Four out of ten corn and soybeans growers surveyed in the latest Ag Economy Barometer expect farmland cash rental rates to rise in 2023.

Jim Mintert, director of the Purdue University Center for Commercial Agriculture, says among respondents who expect rates to increase “27 percent said they expected a zero to five percent increase and on the other end of the spectrum, 34 percent said they thought rates might go up 10 percent or more.”

He tells Brownfield farmer expectations are in line with long-term cash rental rate trends.  

“On average (cash rental rates) go up between two and a half and three percent per year, so I think people are back to expecting something a little closer to or slightly above the long-term trend,” he says.

The Purdue University/CME Group Ag Economy Barometer is a monthly national survey of 400 U.S. producers.

Producers remain relatively optimistic about short-term and long-term farmland values.

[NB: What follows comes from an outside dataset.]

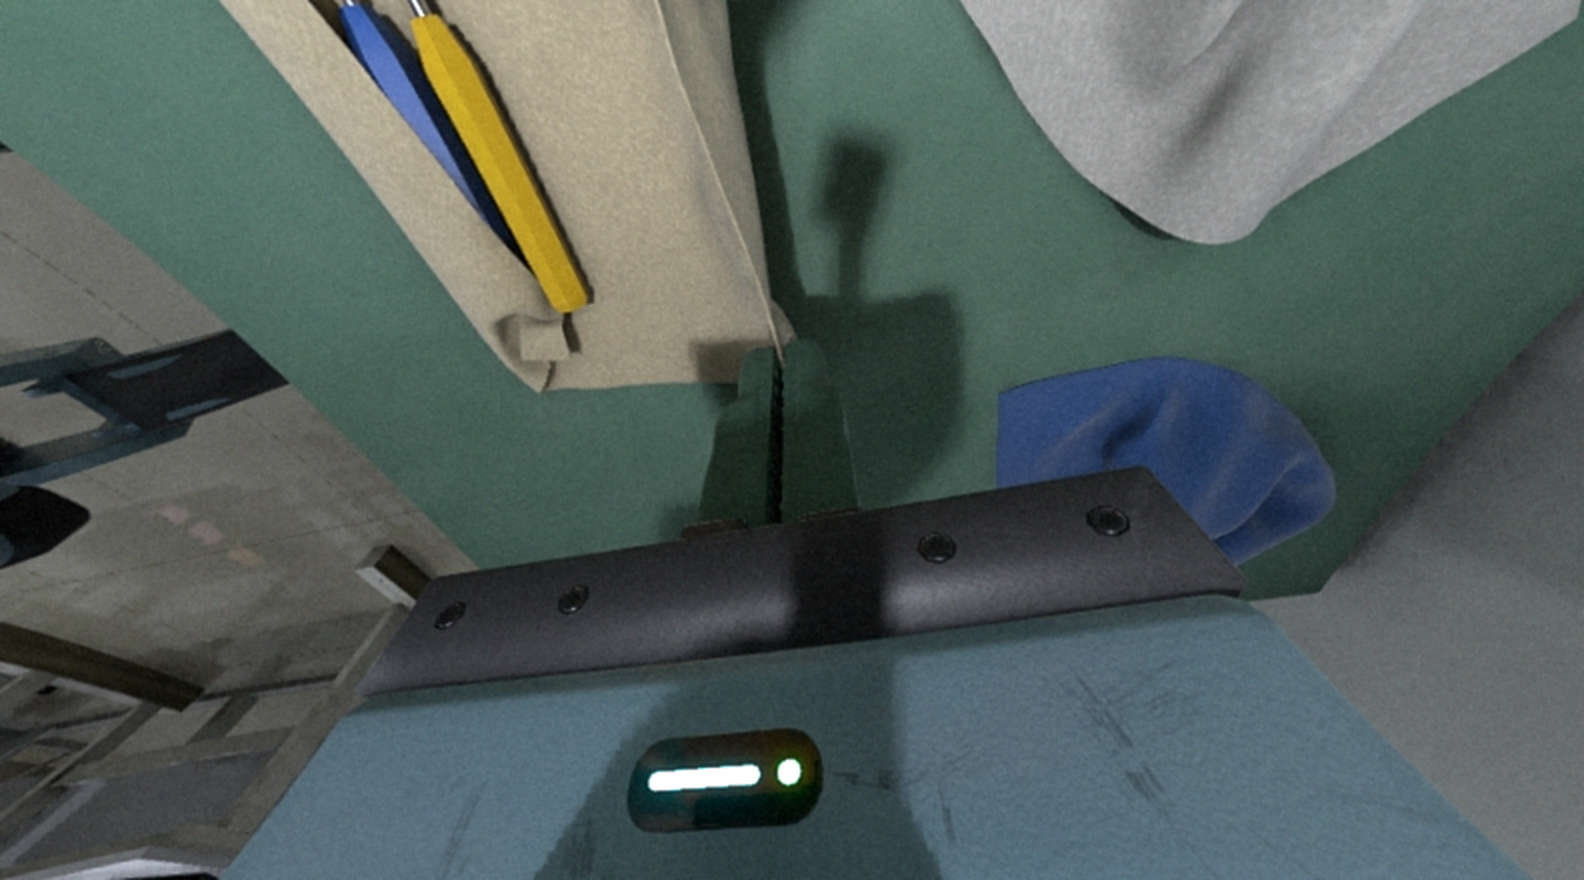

This month, the Short-Term Farmland Value Index rose one point to a reading of 128 and the Long-Term Farmland Value Index fell 4 points to 146. The small decline in the long-term index follows last month’s nine-point rise.

The survey found that among respondents who expect farmland values to rise over the next five years, there’s evidence of a trend developing with an increasing percentage of producers choosing non-farm investor demand as the main reason they expect values to rise. Nearly 60 percent of respondents who expect values to rise chose non-farm investor demand as the main reason.